Warszawska prokuratura okręgowa wszczęła śledztwo, związane z inwestycjami w fundusz MCI TechVentures 1.0. Bada, czy w latach 2012 – 2019 doszło do niekorzystnego rozporządzenia mieniem inwestorów nabywających certyfikaty funduszu, poprzez wprowadzenie ich w błąd co do możliwości realizacji zysków.
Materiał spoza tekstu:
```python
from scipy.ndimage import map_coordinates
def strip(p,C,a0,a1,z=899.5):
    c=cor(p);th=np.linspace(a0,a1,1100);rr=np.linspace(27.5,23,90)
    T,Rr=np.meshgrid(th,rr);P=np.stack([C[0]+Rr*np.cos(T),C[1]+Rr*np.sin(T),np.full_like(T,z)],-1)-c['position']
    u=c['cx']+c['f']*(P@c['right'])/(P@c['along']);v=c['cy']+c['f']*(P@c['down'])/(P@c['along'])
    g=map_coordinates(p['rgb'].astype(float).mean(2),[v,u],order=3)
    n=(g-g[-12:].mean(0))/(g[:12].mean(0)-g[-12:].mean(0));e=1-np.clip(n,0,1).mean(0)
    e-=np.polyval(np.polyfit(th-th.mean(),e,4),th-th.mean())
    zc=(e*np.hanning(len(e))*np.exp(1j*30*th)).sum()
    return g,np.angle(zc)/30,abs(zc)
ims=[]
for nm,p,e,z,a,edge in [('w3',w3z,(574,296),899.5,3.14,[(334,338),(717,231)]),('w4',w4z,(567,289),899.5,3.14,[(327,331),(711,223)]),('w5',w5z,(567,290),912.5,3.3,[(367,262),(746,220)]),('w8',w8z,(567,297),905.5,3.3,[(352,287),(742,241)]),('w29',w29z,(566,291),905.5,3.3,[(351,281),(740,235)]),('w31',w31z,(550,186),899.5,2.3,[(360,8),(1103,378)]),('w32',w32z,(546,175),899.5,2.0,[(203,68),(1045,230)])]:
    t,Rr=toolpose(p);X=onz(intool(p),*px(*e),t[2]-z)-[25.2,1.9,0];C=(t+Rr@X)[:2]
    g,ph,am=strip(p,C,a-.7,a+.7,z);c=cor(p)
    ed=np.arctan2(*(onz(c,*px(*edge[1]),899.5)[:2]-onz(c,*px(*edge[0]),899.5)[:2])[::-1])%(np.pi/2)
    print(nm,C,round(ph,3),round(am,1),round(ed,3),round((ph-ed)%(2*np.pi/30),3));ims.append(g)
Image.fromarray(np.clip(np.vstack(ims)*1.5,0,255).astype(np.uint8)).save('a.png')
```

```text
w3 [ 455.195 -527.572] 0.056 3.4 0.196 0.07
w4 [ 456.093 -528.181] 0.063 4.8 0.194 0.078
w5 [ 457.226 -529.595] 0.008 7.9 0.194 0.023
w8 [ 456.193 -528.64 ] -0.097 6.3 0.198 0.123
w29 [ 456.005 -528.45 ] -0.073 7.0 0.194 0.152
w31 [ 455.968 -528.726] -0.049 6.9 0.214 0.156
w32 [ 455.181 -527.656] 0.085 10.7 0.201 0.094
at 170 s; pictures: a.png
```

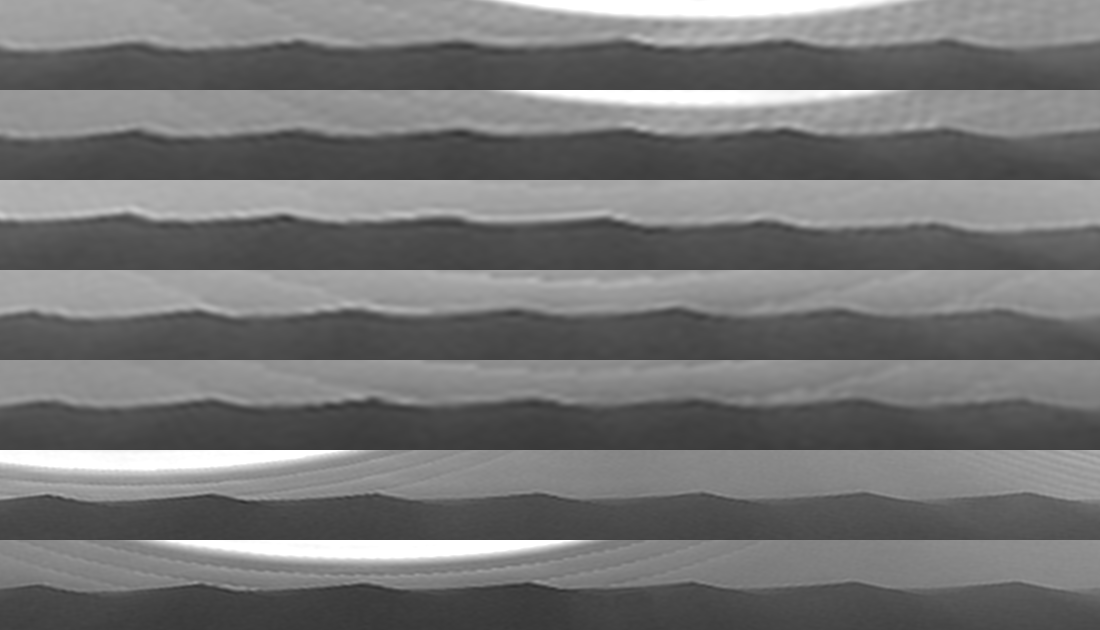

Według śledczych chodzi o sumę ok. 400 mln zł oraz ok. 1 tys. inwestorów. Prokuratura apeluje o zgłaszanie się uczestników funduszu MCI TechVentures 1.0, którzy w podanym okresie kupili jego certyfikaty i mimo złożenia dyspozycji ich wykupu (umorzenia) nie otrzymali pieniędzy albo dostali je w niepełnej wysokości. 

Ostatnio głośno było o niezadowoleniu inwestorów uczestniczących w funduszu. Otóż zgodnie ze statutem z inwestycji w MCI TechVentures 1.0 można wyjść raz w roku, podczas "okna umorzeniowego". Pierwszeństwo w wykupie certyfikatów ma jednak fundusz MCI Fund Management, zarządzany przez lidera MCI Capital, Tomasza Czechowicza. W tym roku wykorzystał on cały limit umorzeń, przez co część pozostałych inwestorów nie mogła już zrealizować swoich zleceń. Były szef giełdy i inwestor, Adam Maciejewski, w rozmowie z money.pl, ocenia, że było to działanie na niekorzyść wspólników i "praktyka naganna, która doprowadzi do upadku funduszu". Wskazuje na nadwyrężone zaufanie. Twierdzi, że zablokowano możliwość wykupu inwestorom w sytuacji, gdy MCI TechVentures 1.0 zaczął osiągać gorsze wyniki. Wbrew swojej woli nie mogą się z nim rozstać.

Na następne "okno" muszą czekać do marca 2020 r., a nie ma gwarancji, czy nie zakończy się ono podobnie jak ostatnio. Pojawiły się więc obawy, czy uda się odzyskać włożone w fundusz środki. Niezadowoleni inwestorzy zawiązali stowarzyszenie.

MCI: działamy zgodnie z prawem i statutem

MCI Capital TFI poinformowało, że prokuratura podjęła standardowe czynności w związku ze zgłoszeniem. Deklaruje gotowość do udzielenia śledczym  wszelkich informacji. Twierdzi przy tym, że jak dotąd nie otrzymało żadnych materiałów ani zapytań w tej sprawie. Zapewnia, że działa zgodnie z prawem i statutem TFI, a ostatni wykup jest związany z koniecznością spłaty obligacji.

"Po raz pierwszy w historii funduszu MCI Capital S.A. skorzystało z prawa pierwszeństwa umorzenia certyfikatów w całości wykorzystując dostępny limit, mając na względzie spłatę zapadających obligacji korporacyjnych spółki." – informuje MCI Capital. Przypomina, że inwestorzy indywidualni wypłacili w latach 2012-2018 230 mln zł, co stanowiło ponad 75 proc. wartości wszystkich umorzeń. "Nie jest więc prawdą, że tylko MCI Capital S.A. jako posiadacz większościowego pakietu certyfikatów czerpie korzyści z funduszu." – stwierdzono w oświadczeniu.

Na spotkaniu z udziałem członków zarządu MCI Capital TFI zadeklarowano wyjście naprzeciw oczekiwaniom inwestorów indywidualnych i gotowość do zmiany statutu funduszu. W przyszłym tygodniu mają odbyć się rozmowy w tej sprawie.